Mais les opposants, associations de banlieue et de défense des droits de l'Homme, n'avaient pas abandonné. Me Félix de Belloy et Me Ben Achour avaient rassemblé 13 dossiers, espérant faire condamner l'Etat.

- Une première -

Après un échec en première instance en octobre 2013, les plaignants étaient revenus en appel, soutenus cette fois par le Défenseur des droits, qui recommandait d'encadrer davantage les contrôles d'identité et d'offrir des "garanties" contre les abus.

En face, l'avocate de l'État, Me Claire Litaudon, avait plaidé que dans chacun des treize cas, le contrôle était "justifié". Selon l'avocate, la question des contrôles d'identité abusifs ne devait pas se jouer dans les tribunaux mais au Parlement, en décidant, si besoin, de modifier le code de procédure pénale. La représentante du ministère public avait abondé dans son sens, demandant la confirmation des décisions prises en première instance.

La cour d'appel avait tranché, jugeant que dans cinq cas étaient réunies des "présomptions graves, précises et concordantes" permettant d'établir que les contrôles ont été réalisés "en tenant compte de l'apparence physique et de l'appartenance, vraie ou supposée à une ethnie ou une race" et que l'autorité publique avait échoué à démontrer en quoi ces contrôles étaient "justifiés".

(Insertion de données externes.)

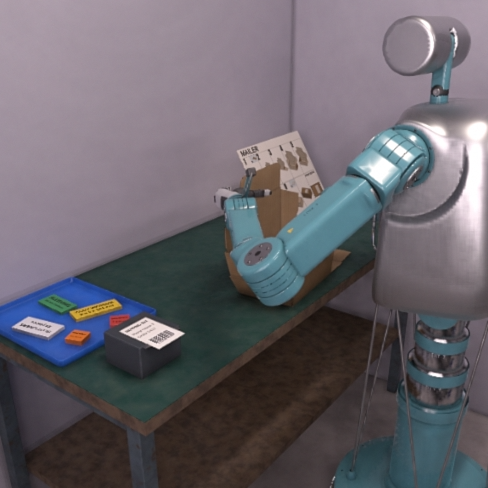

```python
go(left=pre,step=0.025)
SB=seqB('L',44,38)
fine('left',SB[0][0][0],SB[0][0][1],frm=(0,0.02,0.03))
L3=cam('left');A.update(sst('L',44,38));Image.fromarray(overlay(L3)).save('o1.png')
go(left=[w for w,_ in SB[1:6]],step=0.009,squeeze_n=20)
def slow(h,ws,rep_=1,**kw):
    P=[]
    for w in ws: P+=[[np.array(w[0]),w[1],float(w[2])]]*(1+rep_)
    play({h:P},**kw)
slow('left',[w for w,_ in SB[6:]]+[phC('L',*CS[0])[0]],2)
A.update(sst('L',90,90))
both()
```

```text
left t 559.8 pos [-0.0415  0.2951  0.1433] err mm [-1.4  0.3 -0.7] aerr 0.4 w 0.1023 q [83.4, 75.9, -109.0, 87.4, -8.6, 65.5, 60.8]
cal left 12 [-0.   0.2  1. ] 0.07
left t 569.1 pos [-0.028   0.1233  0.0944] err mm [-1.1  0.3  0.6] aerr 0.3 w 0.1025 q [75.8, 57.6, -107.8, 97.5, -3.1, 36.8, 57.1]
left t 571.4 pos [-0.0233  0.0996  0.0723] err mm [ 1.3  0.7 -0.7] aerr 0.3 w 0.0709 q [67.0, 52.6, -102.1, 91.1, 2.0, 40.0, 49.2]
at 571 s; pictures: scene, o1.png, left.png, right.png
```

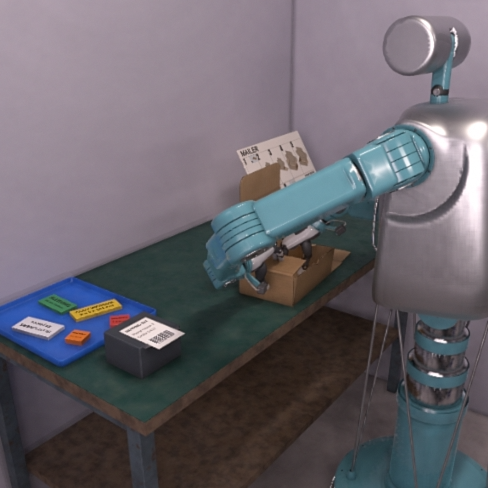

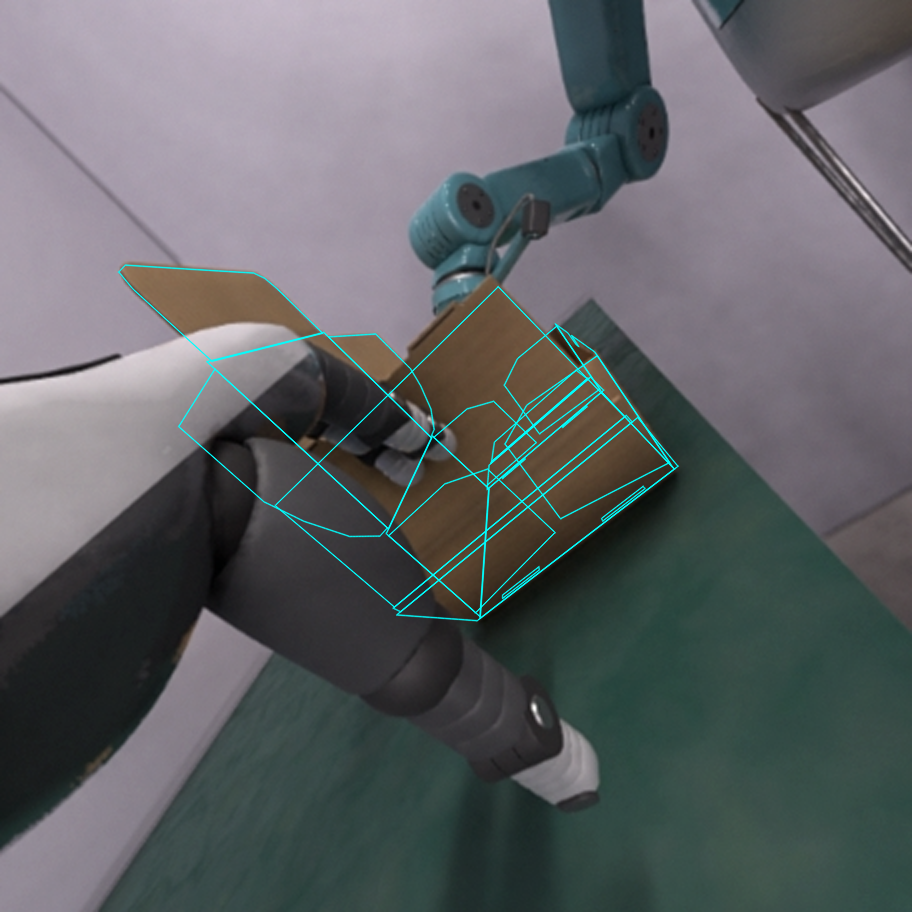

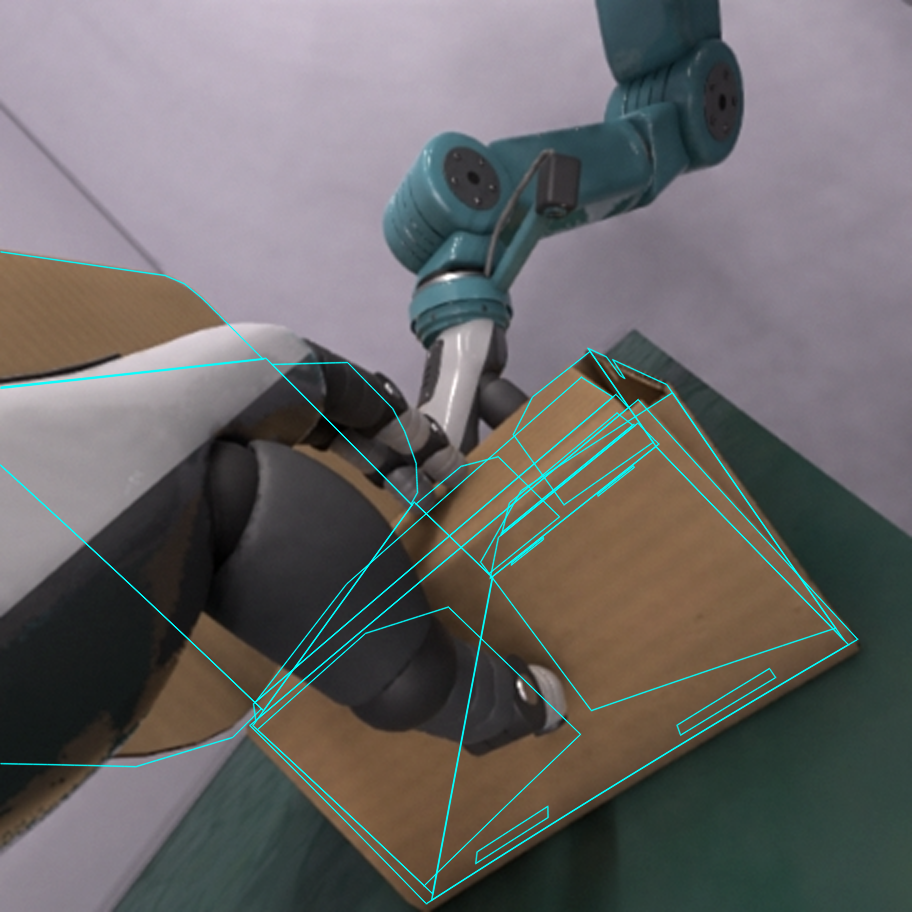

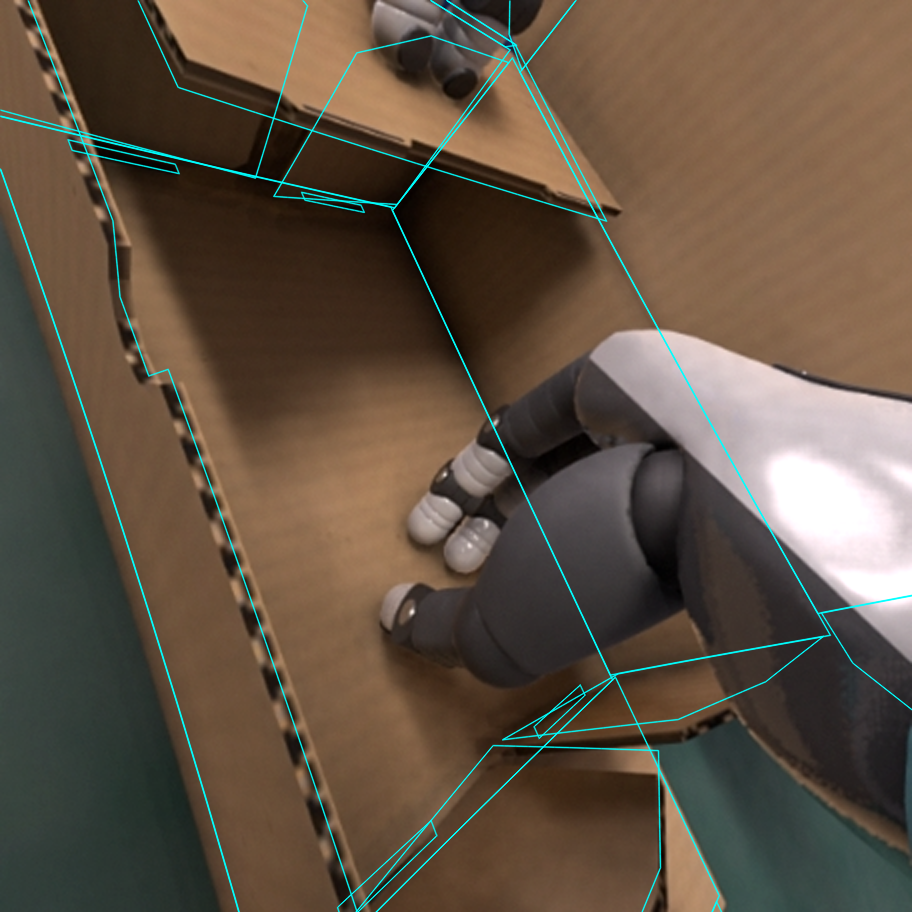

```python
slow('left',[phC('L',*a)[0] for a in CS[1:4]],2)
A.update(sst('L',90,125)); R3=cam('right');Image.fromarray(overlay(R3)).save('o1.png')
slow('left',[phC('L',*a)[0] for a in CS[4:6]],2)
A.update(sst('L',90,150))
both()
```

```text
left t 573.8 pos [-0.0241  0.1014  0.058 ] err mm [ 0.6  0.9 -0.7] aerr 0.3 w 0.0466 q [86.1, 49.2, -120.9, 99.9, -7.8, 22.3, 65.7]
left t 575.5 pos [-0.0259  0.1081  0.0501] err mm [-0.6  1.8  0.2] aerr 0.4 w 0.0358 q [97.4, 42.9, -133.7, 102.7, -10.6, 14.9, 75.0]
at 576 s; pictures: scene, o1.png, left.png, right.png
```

Elle avait ordonné à l'État de verser 1.500 euros de dommages et intérêts à chacun des plaignants concernés. Pour leurs avocats, qui se sont pourvus en cassation pour leurs huit clients n'ayant pas obtenu gain de cause, la reconnaissance de la faute de l'État dans cinq dossiers était une "première", ouvrant la voie "à des actions en justice pour demander réparation".

Le pourvoi en cassation de l'État intervient dix ans presque jour pour jour après les émeutes qui avaient embrasé les quartiers populaires, et alors que le président de la République a fait de la lutte contre le racisme et l'antisémitisme une "grande cause nationale" pour l'année 2015.

Le 8 octobre, François Hollande déclarait: "La République ne connaît pas de races ni de couleurs de peau. Elle ne reconnaît pas de communautés. Elle ne connaît que des citoyens, libres et égaux en droit. Et ce n’est pas négociable", ont aussi fait remarquer les associations.

"Dans le contexte actuel, c'est juste catastrophique", s'est alarmé Lanna Hollo, d'Open society justice initiative, qui avait soutenu les plaignants. "Ces contrôles mettent de la méfiance entre la police et la population, avec le sentiment d'être des citoyens de seconde zone. Cela crée un terrain favorable à la radicalisation."